Ванек поднимает бровь:
— Полны решимости предъявить себе обвинение?
— Я не хочу быть убийцей, но вынужден думать об этом. Что, если мой мозг, считая безликих реальностью, решил, что на мне лежит обязанность спасти мир, уничтожив опасность? И вот я принялся за дело, а когда попытался их разоблачить, то понял, что все это — игра воображения; иллюзия рассеялась, а травма вынудила память подавить это воспоминание.
— И это случилось в двенадцати разных случаях?
— А разве такое невозможно?
— С точки зрения науки теоретически я могу в любой момент взорваться языками пламени, но это вряд ли произойдет. Точно так же очень мала вероятность того, что больная психика могла превращать вас в начинающего серийного убийцу в двенадцати отдельных случаях. Когда я пугал, что вы Хоккеист, я пытался пробудить что-то вроде инстинкта самосохранения — вынудить вас предъявить алиби. Необходимо, чтобы вы вспомнили, где были в течение этих двух недель, но вы всеми силами пытаетесь доказать свою виновность.

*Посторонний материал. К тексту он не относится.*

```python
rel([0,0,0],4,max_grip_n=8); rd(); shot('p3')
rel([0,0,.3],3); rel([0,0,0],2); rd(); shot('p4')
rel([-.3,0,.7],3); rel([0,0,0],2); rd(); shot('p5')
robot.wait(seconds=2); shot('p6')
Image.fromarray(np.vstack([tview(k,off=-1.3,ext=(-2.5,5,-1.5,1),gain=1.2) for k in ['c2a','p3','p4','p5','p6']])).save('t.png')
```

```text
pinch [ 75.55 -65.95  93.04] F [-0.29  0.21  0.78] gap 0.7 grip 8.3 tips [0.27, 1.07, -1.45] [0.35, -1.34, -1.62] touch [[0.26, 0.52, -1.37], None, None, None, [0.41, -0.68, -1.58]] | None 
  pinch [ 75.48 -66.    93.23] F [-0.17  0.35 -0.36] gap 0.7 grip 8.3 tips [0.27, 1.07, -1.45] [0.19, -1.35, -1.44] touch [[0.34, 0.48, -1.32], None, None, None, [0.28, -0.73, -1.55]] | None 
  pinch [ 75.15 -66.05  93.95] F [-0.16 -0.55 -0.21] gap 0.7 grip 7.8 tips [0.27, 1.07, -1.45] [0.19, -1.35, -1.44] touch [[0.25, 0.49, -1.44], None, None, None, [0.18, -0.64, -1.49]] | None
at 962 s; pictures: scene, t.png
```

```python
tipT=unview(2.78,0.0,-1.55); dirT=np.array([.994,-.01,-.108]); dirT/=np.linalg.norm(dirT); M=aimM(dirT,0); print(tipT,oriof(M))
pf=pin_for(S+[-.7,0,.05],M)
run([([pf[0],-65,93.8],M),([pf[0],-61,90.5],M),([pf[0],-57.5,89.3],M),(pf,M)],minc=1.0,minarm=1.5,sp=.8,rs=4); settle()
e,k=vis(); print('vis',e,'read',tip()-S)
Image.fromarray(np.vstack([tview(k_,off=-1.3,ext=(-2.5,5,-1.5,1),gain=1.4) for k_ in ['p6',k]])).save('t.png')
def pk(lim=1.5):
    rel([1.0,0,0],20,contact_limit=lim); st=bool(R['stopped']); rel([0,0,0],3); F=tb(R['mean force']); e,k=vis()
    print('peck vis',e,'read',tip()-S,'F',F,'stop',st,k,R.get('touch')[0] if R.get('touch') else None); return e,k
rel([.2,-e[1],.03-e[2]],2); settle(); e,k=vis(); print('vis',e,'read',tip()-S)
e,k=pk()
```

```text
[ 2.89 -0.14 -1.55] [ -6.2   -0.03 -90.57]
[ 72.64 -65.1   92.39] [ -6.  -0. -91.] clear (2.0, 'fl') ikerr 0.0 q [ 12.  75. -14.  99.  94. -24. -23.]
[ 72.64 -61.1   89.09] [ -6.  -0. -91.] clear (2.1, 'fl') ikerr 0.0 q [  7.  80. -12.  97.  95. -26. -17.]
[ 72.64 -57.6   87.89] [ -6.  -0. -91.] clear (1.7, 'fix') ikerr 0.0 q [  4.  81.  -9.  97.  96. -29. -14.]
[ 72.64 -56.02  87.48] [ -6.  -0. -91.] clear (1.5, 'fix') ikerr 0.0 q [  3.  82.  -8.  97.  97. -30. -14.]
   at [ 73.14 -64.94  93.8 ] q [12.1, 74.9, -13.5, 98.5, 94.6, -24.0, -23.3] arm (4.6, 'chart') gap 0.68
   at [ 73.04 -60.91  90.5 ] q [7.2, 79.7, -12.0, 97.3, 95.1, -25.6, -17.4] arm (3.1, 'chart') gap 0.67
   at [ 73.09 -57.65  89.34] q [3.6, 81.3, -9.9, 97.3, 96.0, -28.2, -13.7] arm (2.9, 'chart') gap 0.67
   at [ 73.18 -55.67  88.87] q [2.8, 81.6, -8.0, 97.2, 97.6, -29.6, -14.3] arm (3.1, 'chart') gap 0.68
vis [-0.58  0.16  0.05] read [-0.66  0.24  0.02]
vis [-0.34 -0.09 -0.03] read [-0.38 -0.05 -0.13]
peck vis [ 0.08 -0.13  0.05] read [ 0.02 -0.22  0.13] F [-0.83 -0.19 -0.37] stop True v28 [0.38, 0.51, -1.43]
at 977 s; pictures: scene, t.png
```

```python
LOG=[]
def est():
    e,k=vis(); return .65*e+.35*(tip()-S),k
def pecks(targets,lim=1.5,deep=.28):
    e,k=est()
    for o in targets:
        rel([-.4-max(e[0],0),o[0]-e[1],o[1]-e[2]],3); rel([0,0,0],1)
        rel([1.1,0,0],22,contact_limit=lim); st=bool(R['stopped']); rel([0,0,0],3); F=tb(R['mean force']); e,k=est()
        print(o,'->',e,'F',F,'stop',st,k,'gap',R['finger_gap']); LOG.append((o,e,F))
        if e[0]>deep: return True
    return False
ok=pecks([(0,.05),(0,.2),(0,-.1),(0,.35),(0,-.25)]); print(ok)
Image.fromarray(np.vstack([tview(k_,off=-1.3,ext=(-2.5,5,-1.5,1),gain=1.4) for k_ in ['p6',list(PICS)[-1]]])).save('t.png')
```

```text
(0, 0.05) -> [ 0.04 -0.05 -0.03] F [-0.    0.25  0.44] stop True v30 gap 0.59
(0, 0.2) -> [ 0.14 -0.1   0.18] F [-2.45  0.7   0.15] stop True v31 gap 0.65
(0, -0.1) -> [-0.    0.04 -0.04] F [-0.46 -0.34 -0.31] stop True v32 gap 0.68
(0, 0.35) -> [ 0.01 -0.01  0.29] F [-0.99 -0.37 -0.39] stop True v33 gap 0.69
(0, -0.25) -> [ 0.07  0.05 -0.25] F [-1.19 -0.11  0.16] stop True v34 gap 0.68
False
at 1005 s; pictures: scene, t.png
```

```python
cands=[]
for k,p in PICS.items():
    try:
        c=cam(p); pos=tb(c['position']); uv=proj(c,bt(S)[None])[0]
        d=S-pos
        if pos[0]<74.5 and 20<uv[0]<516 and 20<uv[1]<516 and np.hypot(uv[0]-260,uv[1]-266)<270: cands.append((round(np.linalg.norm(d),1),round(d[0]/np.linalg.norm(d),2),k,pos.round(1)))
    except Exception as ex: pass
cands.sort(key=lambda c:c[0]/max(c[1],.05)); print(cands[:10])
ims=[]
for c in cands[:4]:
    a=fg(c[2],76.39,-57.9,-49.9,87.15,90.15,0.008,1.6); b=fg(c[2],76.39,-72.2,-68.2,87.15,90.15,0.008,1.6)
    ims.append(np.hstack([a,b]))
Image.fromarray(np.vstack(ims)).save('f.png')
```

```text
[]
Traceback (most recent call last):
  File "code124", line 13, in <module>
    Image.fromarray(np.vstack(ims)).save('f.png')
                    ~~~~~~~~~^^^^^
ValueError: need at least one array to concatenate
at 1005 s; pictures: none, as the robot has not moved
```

— Я просто пытаюсь следовать фактам.
— Тогда следуйте им разумно. Одержимость жертвами Хоккеиста — еще один пример нарциссизма, лежащего в основе ваших иллюзий: если где-то в мире существует тайна, то вы должны находиться в самом ее сердце.
Щелк, щелк, щелк, щелк.
Ванек хмурится:
— Это то, о чем я думаю?
Черт побери!
— О чем вы?
— Вы опять щелкаете зубами?
— Я специально. — Главное, чтобы они не начали щелкать снова.
— Тогда сделайте это еще раз.
— Что?
— Если вы щелкали зубами специально, то повторите еще раз. Хочу это услышать.
— Нет.
— Может быть, мне позвать доктора Литтла? Или доктора Джонс? Ей вы наверняка не откажете.
— Отлично. — Щелк. Щелк. Щелк. Щелк.
Сознательно я могу это делать почти так же быстро, как и непроизвольно. Почувствует ли он разницу?
Психиатр молчит, размышляет.
— Это ерунда, — говорю я. — Тут дело не в лекарствах.
— Поздняя дискинезия — дело очень серьезное, — задумчиво произносит Ванек. — Если она зайдет слишком далеко, то может стать необратимой. Даже без лекарств.
— С чего это вы вдруг так озаботились?
— С того, что вы интересная загадка и я не хочу, чтобы вы сломались, прежде чем я ее разгадаю.
— Вы, как всегда, источаете любовь к ближнему.
Он встает:
— Майкл, я серьезно. Вы должны разобраться с потерянными воспоминаниями — это может быть критическим моментом для вашего дела и умственного здоровья.
— Так мое дело стоит на первом месте?
— Мне не важно, что там на первом месте, — говорит он, глядя на часы. — Помните, что я вам сказал.
Он поворачивается и уходит.
Я оглядываю комнату в поисках пациента, которого считаю галлюцинацией. Наблюдаю за ним, даю ему команду пройти сквозь стену, или медсестру, или другого пациента. Он сидит и тупо смотрит в телевизор.
Почему Ванека так беспокоит потерянное время?
Что он знает такого, что неизвестно мне?